Die CSU unter Parteichef und Bundesinnenminister Horst Seehofer dringt seit langem auf einen schärferen Kurs in der Flüchtlingspolitik und setzte zuletzt Kanzlerin Angela Merkel (CDU) massiv unter Druck. Unionspolitikern zufolge war die Fraktionsgemeinschaft in Gefahr, bis letztlich doch eine Kompromisslösung - auch mit der SPD - gefunden und eine Regierungskrise verhindert wurde. Als Hintergrund des CSU-Vorgehens sehen viele die bevorstehende Landtagswahl in Bayern im Oktober.

Während die CSU wiederholt mit einem nationalen Alleingang drohte, bekräftigte Merkel am Freitag auf ihrer traditionellen Sommer-Pressekonferenz ihren europäischen Ansatz in der Flüchtlingspolitik noch einmal. Zugleich beklagte die Kanzlerin den oft sehr schroffen Ton in der Auseinandersetzung. Ihrer Ansicht nach führe dies zu Vertrauensverlust und befördere Politikverdrossenheit.

Weil hielt der CSU nicht nur eine Schädigung der politischen Ordnung, sondern auch der Interessen Deutschlands vor. "Die CSU hat, kurz gesagt, das Geschäft der AfD betrieben, und sie betreibt es nach wie vor", kritisierte Weil, der in der SPD als Hoffnungsträger gilt. "Das war ein schweres, politisches Versagen, das wir da erlebt haben und von dem ich auch noch nicht sicher bin, dass es beendet ist."

Auch Vizekanzler Olaf Scholz (SPD) warnte vor neuem Streit. Der Konflikt habe alle in Deutschland befremdet, sagte der Bundesfinanzminister der "Stuttgarter Zeitung" und den "Stuttgarter Nachrichten". Ihn habe "irritiert, mit welcher Selbstverständlichkeit insbesondere die CSU die eigenen Parteiinteressen mit dem Wohl des Staates verwechselt".

Grünen-Chef Habeck pochte auf den Rücktritt des Bundesinnenministers. Die CSU-Führung sei im "Amok-Modus", und Seehofer "spielt mit der Rechtsstaatlichkeit", sagte Habeck den Zeitungen der Funke Mediengruppe (Samstag). Das Innenministerium hält er für "erbärmlich geführt" unter Seehofer. "Er löst ja nie ein Problem, sondern löst eines nur durch das nächste ab.

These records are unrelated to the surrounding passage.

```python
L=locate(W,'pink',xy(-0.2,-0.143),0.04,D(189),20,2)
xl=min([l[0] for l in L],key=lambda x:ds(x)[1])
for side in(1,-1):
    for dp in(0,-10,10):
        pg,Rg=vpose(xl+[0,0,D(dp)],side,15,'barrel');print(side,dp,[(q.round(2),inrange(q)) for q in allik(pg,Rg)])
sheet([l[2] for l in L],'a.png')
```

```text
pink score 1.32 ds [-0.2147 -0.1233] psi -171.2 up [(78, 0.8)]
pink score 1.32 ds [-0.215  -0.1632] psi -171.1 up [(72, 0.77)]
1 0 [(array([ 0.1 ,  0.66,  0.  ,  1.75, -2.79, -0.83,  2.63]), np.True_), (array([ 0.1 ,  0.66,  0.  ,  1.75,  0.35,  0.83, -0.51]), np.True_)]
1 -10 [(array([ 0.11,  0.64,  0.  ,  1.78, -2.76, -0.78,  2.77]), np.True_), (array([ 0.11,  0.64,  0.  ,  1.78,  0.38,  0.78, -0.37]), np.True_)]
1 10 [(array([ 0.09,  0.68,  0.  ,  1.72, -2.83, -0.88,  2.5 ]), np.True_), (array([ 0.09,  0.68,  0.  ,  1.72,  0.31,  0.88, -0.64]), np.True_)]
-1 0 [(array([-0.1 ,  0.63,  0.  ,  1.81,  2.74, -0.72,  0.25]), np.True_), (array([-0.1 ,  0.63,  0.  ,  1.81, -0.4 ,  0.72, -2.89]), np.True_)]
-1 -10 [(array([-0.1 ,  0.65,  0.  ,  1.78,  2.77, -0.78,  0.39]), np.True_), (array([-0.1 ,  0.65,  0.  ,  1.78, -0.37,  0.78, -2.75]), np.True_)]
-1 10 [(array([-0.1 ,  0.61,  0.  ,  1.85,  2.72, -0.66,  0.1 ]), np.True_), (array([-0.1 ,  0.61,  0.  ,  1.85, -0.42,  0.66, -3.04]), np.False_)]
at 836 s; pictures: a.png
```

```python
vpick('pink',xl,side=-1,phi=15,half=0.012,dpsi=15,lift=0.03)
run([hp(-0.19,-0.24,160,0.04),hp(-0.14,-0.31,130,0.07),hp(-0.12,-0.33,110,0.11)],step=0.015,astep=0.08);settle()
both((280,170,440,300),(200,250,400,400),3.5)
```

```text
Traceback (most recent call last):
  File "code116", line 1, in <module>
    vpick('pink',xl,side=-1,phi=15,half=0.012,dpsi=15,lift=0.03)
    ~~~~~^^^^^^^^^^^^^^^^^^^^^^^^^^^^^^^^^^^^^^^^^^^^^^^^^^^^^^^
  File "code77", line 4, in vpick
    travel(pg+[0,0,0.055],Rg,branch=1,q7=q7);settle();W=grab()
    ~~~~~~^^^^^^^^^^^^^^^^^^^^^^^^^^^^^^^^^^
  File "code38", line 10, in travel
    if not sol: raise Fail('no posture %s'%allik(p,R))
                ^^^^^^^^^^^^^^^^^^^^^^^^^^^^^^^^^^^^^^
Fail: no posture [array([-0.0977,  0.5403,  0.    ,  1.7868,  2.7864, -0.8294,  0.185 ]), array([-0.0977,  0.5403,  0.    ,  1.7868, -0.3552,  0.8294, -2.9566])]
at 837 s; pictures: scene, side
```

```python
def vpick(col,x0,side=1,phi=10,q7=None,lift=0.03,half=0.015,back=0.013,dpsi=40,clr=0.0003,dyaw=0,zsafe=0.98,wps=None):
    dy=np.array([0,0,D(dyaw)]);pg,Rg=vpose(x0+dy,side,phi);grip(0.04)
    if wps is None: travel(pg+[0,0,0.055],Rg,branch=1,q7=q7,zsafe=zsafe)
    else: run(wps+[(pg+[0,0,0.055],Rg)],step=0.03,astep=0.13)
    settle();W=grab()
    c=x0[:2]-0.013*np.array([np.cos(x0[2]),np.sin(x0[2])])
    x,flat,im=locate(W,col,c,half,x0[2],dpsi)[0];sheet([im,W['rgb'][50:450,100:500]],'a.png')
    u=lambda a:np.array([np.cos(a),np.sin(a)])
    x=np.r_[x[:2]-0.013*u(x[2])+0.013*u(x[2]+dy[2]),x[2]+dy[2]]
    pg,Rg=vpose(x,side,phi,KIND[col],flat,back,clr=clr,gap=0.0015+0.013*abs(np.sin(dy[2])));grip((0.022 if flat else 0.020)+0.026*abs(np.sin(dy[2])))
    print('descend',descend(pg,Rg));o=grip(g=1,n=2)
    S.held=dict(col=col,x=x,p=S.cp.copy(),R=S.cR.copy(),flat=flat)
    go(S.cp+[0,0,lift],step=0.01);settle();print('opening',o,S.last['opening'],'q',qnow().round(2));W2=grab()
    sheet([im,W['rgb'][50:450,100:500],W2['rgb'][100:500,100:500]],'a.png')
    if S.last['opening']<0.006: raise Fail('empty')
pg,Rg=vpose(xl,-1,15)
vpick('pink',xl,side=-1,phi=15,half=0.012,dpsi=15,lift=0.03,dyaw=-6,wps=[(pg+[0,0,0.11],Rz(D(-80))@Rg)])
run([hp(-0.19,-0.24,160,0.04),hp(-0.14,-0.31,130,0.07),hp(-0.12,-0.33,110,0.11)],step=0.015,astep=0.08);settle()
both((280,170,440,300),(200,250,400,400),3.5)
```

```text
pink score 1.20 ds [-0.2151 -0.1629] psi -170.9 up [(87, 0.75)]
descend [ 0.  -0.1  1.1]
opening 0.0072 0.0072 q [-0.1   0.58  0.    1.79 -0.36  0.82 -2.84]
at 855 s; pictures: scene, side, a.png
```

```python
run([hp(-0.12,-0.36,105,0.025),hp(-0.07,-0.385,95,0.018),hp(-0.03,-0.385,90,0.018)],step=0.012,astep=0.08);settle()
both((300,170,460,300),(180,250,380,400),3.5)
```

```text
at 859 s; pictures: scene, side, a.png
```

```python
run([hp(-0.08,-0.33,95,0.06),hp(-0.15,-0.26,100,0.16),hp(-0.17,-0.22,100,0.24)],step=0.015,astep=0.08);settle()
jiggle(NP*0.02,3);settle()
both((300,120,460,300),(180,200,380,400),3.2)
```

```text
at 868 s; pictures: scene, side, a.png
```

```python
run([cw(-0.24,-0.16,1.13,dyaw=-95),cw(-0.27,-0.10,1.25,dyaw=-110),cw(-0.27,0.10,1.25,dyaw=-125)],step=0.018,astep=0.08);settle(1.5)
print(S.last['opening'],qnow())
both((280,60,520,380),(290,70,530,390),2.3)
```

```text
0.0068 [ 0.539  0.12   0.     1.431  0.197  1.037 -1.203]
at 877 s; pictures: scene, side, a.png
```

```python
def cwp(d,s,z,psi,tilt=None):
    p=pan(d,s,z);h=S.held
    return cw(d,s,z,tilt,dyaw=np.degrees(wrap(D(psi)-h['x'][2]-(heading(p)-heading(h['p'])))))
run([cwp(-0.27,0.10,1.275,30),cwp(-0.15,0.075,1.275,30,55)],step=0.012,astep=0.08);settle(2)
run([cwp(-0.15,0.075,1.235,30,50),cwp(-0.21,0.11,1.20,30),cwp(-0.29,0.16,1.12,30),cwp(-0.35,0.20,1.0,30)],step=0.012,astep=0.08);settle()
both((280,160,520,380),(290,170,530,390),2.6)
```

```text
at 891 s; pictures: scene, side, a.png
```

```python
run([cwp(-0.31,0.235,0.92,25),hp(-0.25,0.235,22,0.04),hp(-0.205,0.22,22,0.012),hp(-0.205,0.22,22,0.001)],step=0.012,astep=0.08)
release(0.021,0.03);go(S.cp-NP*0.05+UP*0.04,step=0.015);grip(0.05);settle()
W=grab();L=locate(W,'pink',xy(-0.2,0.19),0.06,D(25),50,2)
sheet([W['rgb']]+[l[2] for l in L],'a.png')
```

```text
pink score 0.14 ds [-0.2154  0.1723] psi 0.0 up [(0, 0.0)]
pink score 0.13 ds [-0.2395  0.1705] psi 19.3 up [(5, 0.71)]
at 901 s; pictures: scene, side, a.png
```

Erst Obergrenze, Ankerzentren, dann bricht er die Debatte um Zurückweisung anderswo registrierter Asylbewerber vom Zaun und lenkt von den Missständen beim Migrationsamt Bamf ab." Seehofer war wegen seiner Asylpolitik zuletzt auch parteiintern zunehmend in die Kritik geraten.

FDP-Chef Christian Lindner warf Merkel mangelnde Selbstkritik vor. "Man konnte den Eindruck gewinnen, dass Frau Merkel mit dem Treiben in ihrer Regierung nichts zu tun haben will. Immer nur auf andere zu verweisen, wird dem Führungsauftrag an eine Kanzlerin nicht gerecht", sagte Lindner der "Rheinischen Post" (Samstag). Er äußerte die Befürchtung, dass Merkel die große Koalition in den nächsten Jahren "nur verwaltet, statt politisch zu gestalten".

Einem vom Meinungsforschungsinstitut Forsa für RTL und n-tv erstellten "Trendbarometer" zufolge bewerteten die 1006 Befragten die Arbeit der CSU in der Regierung mit der Schulnote mangelhaft (4,7) - die CDU kam auf 3,9, die SPD auf 3,7.